GPUs are well-suited to parallelizing many of the mathematical operations needed to simulate spiking networks in BindsNET, e.g., the matrix multiplication used to compute the current incident to post-synaptic neurons based on synapse weights and pre-synaptic spiking activity. In general, operations where a single instruction can be applied to many data can easily be mapped to GPUs and parallelized to a large degree.

2 Related Work

2.1 Minibatch processing

To our knowledge, ours is the first general-purpose implementation of minibatch processing in SNN simulation. Moreover, it is the first to be implemented in an SNN simulation library, and, importantly, works with all available neuron and synapse types and training methodologies. Perhaps the closest to our work is the implementation in NengoDL [32], which does not support minibatch processing with online learning rules, i.e., those which compute updates to parameters concurrently with data processing, a key feature of spiking neural networks.

The idea of processing with batches of data for the purpose of training statistical or machine learning models is not a new one [1]. Indeed, in the original formulation of gradient descent, updates to fitted parameters are computed over the entire training dataset. With increasingly large datasets and limitations on memory, this approach is not always feasible, and so computing stochastic updates over randomly sampled batches of data has become standard practice. Indeed, it has even been argued that small batch sizes are desirable in some cases, where it can improve the stability of training and decrease generalization error on the test data [25].

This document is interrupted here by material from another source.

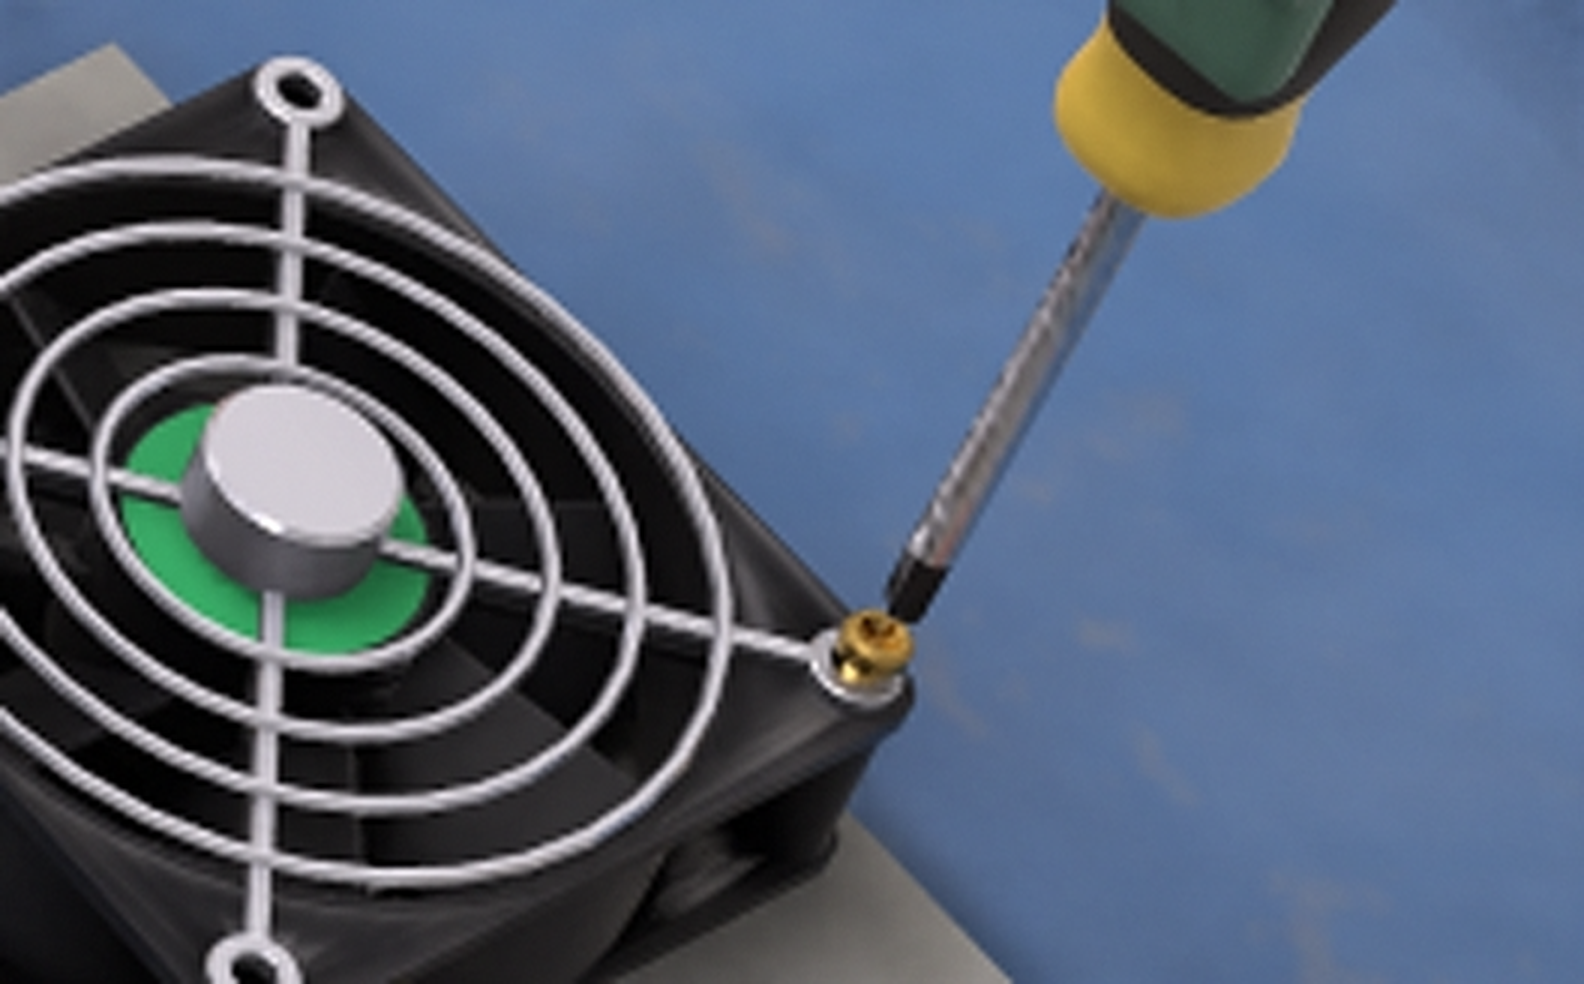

Several prior works have incorporated bespoke implementations of minibatch processing for restricted types of SNNs. [9]

describe a binary STDP rule that allows for processing minibatches of data, although it only considers the precise timing of neurons’ first spikes, and it involves approximating spiking neurons as rectified linear units (ReLUs).

[27] describe an unusual spiking neural network model that allows both positively and negatively signed “spikes” and derive approximations to the back-propagation algorithm, claiming “…in principle it is possible to do minibatch training”, although their experiments involve one-by-one processing of data points. [19] pre-train a convolutional SNN layer-wise with STDP, and fine-tune the network’s weights for a downstream classification task with back-propagation on low-pass filtered spike trains. The networks are trained with minibatch updates, but it is unclear whether they are computed in parallel, or are instead computed serially and later averaged to produce a minibatch update. [43] implement a three-factor learning rule for learning precise spatiotemporal spike patterns which is computed over minibatches of data. [5] implement minibatched exact back-propagation for training spike times and synapse weights in a network of spiking neurons that emit single spikes.

Other authors have approximated spiking neurons by smoothing their activation function, so as to incorporate them into ANNs to be trained with the back-propagation algorithm

[16, 15]. Here, minibatch processing is obtained for free as a result of the smooth approximations used. However, it is difficult to describe the neurons in these networks as “spiking”, in the sense that they do not fire all-or-nothing pulses in the event of a voltage threshold crossing.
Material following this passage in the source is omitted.